When writing the signature for shapes-in-a-row,
don’t just say one input is of type “function”; give its full
signature.
This function and the next do not need to be tail-recursive — the goal of this exercise is
to be comfortable with passing functions.
Using lambda,
write a single expression (no defines)
which
calls your function
and
passes it a list containing the following two functions:
- a shape-drawing-function which (when passed v,w,mode,color) will create a
5-sided
star
with v as its side-length,
of the indicated mode & color (and w is unused).

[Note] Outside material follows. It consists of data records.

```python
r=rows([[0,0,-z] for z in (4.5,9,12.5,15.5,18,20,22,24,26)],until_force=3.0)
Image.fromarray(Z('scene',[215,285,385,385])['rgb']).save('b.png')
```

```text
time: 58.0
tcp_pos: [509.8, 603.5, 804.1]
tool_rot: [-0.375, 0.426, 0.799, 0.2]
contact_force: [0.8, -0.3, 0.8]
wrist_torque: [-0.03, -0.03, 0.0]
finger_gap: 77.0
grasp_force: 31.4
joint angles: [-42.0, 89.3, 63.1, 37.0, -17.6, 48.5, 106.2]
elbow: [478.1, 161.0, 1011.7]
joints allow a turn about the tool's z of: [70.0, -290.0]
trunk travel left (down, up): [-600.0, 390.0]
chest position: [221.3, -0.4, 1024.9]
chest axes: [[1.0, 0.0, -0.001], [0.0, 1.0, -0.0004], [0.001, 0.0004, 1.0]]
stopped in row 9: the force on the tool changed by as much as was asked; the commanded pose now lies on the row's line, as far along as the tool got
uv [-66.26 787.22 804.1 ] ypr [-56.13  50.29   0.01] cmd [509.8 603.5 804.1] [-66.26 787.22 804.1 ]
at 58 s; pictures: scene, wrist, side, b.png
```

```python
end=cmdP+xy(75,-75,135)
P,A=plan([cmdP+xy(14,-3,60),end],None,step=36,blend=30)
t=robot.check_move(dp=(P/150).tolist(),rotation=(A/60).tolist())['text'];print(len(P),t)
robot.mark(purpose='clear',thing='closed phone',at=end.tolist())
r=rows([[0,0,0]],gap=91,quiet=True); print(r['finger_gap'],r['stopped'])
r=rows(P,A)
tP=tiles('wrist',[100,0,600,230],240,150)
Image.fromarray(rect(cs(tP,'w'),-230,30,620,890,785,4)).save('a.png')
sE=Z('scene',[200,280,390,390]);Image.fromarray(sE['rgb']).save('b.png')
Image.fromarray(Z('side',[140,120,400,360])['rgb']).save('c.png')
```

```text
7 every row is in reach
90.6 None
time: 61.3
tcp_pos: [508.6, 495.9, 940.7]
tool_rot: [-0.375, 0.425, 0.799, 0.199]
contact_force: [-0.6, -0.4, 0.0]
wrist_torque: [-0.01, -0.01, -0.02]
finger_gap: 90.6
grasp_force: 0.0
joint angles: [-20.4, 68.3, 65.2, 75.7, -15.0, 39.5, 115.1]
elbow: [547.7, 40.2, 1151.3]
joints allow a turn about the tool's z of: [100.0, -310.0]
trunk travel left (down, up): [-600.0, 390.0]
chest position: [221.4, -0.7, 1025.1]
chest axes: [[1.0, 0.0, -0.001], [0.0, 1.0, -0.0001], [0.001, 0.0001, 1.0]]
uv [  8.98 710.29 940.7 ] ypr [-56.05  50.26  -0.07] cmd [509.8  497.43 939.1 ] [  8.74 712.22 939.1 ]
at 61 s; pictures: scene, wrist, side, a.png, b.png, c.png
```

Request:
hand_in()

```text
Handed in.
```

(shapes-in-a-row will of course pass your function
the arguments 54,40,#o222,'lightCoral).
and
- a shape-drawing-function which (when passed v,w,mode,color) will create a
pulled-regular-polygon
with sides v long,
having w sides,
a pull of 0.9
and
angle of 20
of the indicated mode and color.
Don’t name these functions; use lambda.
Do not, of course, modify your previous code for shapes-in-a-row.
- Scott, Exercise 11.7b (third ed: 10.7b), filter.
Call your function my-filter;
do not use the built-in function filter, of course.
This function does not need to be tail-recursive — the goal of this exercise is
to be comfortable with passing functions.
Hint: Using the name “keep?” for one of your parameters is a good, descriptive name.
Using my-filter,
re-write
hw05's
count-bigs
and
dotsaliens-remaining
as one-liners.
You don't need to submit all your Pac-man code/structs, nor your test-cases — however it should run just as before.